In his presentation entitled "A Whole Lot of Gold and Not Enough Energy", Mr. Christian argues a couple of main points. First, he shows that central banks have gone for being net sellers of gold to net buyers, all in the span of about 10 years. This has coincided with an increased demand for gold as an investment vehicle as well as an increase in price. Mr. Christian sees this price increase as relatively sustainable, and an indicator that we are still well into a gold bull market, but he warns that gold may consolidate back to the $700-$900 level over the next few years before it really rises again significantly. This drop could be delayed if the recovery is delayed, or it could be exacerbated by a flight from gold to other equities if the economies of the world begin to heat up in the very near future.

His second main point is that the world’s energy supply, as it currently exists, is just sufficient to cover the current demand. But if you factor in an economic recovery, especially in developing nations that rely primarily on coal and oil for power, the supply will not be able to cover the demand. This could occur as soon as a modest recovery begins or it could be another decade before the whip cracks and the global supply of energy is strained against the global economic growth and demand for power. While this may not be readily apparent to many people, the concept is relatively simple. Given the fact that global demand for energy will be ever-increasing as the global population doubles in the next 30 years, it is hard to imagine a scenario where energy consumption will not outpace energy production.
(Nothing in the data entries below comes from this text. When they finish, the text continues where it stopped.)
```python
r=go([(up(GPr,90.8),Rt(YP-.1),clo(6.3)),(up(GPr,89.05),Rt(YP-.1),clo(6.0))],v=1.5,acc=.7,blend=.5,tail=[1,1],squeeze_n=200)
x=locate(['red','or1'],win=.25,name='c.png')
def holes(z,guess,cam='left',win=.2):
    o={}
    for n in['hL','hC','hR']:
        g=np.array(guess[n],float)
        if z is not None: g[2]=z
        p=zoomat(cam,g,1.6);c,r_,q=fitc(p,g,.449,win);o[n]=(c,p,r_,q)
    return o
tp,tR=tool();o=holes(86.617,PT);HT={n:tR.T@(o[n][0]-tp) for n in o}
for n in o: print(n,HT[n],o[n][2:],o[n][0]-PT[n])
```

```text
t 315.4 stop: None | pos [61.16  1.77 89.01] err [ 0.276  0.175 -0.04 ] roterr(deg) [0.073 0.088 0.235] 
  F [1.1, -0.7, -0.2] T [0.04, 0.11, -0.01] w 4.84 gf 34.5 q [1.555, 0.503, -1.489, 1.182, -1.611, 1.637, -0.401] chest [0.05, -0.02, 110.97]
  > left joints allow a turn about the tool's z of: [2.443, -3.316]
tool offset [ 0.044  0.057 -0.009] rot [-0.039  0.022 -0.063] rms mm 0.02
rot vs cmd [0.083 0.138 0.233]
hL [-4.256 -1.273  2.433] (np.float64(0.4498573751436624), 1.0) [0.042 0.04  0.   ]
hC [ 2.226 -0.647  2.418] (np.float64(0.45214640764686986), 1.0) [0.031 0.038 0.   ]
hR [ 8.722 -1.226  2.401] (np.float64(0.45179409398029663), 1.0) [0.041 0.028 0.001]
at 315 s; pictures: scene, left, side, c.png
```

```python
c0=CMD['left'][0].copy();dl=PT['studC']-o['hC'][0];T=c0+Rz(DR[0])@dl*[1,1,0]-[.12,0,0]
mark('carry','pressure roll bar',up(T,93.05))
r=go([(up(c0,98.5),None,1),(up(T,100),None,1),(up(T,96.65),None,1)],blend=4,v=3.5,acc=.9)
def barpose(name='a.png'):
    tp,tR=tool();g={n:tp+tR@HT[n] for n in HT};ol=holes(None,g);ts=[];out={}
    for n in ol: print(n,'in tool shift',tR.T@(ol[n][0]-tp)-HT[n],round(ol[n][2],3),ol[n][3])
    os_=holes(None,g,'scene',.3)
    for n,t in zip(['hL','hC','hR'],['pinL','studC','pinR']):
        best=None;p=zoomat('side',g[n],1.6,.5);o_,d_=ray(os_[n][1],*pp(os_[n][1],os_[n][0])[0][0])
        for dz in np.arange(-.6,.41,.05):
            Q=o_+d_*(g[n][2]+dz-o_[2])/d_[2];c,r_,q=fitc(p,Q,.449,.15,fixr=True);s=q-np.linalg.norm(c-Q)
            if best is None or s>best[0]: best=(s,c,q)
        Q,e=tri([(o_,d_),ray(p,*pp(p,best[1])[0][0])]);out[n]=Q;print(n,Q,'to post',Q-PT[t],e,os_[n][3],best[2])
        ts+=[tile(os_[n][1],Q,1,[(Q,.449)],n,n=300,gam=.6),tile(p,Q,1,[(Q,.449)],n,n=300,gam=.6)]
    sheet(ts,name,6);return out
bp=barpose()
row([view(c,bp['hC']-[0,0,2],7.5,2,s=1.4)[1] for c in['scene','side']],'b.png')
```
The conclusion of Mr. Christian’s analysis is that gold and energy are still excellent plays for investors, but energy will be a huge focus going into the economic recovery. Gold will likely remain at high levels and will likely appreciate should the global economy not recover as quickly as predicted or even during a second recession. Oil and natural gas however, will remain the focus of the recovery and the commodities in this sector will remain the commodities de jour. This is excellent news for gold bulls, but it is a warning that while consumption levels are not easily seen currently, once a recovery is under way, it may be very hard to provide adequate resources for the Earth’s ever-increasing population base.